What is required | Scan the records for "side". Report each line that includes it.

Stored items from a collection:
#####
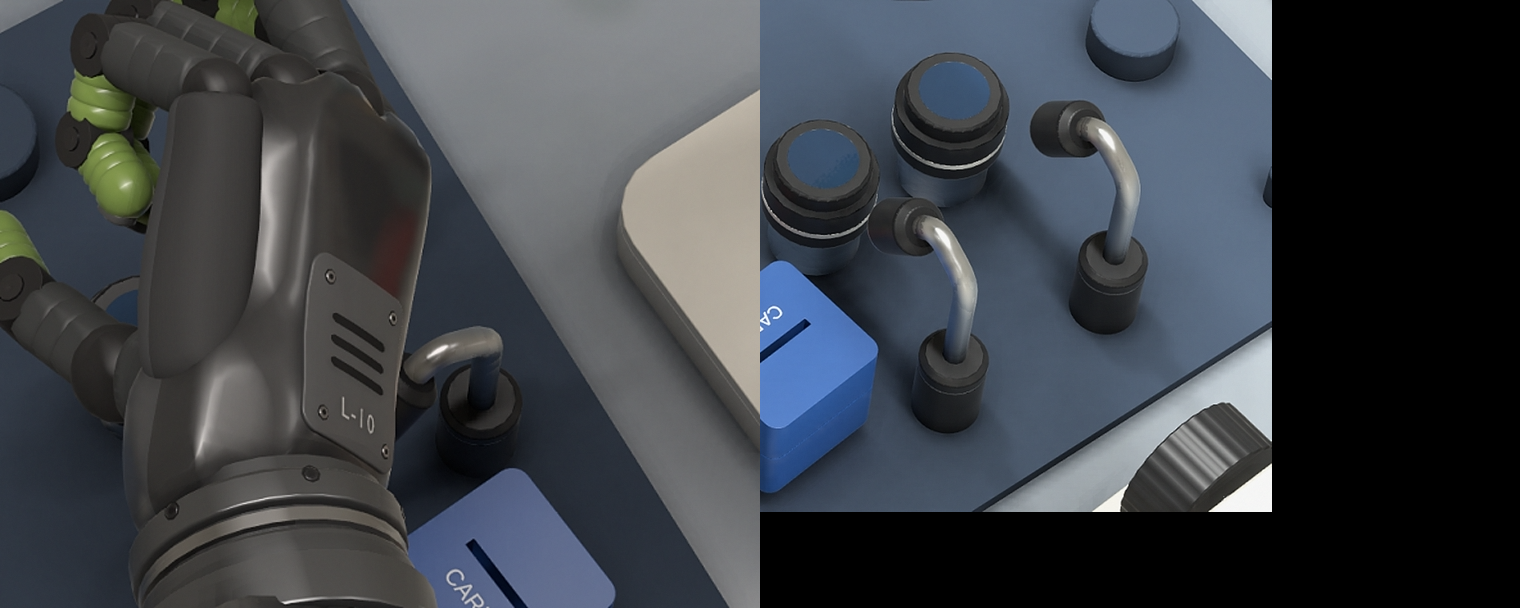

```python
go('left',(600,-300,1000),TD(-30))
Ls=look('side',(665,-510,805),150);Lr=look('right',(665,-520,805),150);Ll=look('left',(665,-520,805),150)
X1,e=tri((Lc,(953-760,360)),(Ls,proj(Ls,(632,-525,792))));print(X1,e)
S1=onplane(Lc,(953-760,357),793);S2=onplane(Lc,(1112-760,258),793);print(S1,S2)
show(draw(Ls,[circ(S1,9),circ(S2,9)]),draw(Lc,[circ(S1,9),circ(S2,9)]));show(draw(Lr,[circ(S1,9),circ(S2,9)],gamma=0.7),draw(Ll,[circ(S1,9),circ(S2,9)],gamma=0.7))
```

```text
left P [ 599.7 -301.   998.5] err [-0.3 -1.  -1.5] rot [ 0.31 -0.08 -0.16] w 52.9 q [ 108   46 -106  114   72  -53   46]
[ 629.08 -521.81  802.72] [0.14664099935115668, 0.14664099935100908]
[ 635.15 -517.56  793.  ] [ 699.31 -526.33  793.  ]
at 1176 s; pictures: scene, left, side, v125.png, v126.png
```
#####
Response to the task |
Ls=look('side',(665,-510,805),150);Lr=look('right',(665,-520,805),150);Ll=look('left',(665,-520,805),150)
at 1176 s; pictures: scene, left, side, v125.png, v126.png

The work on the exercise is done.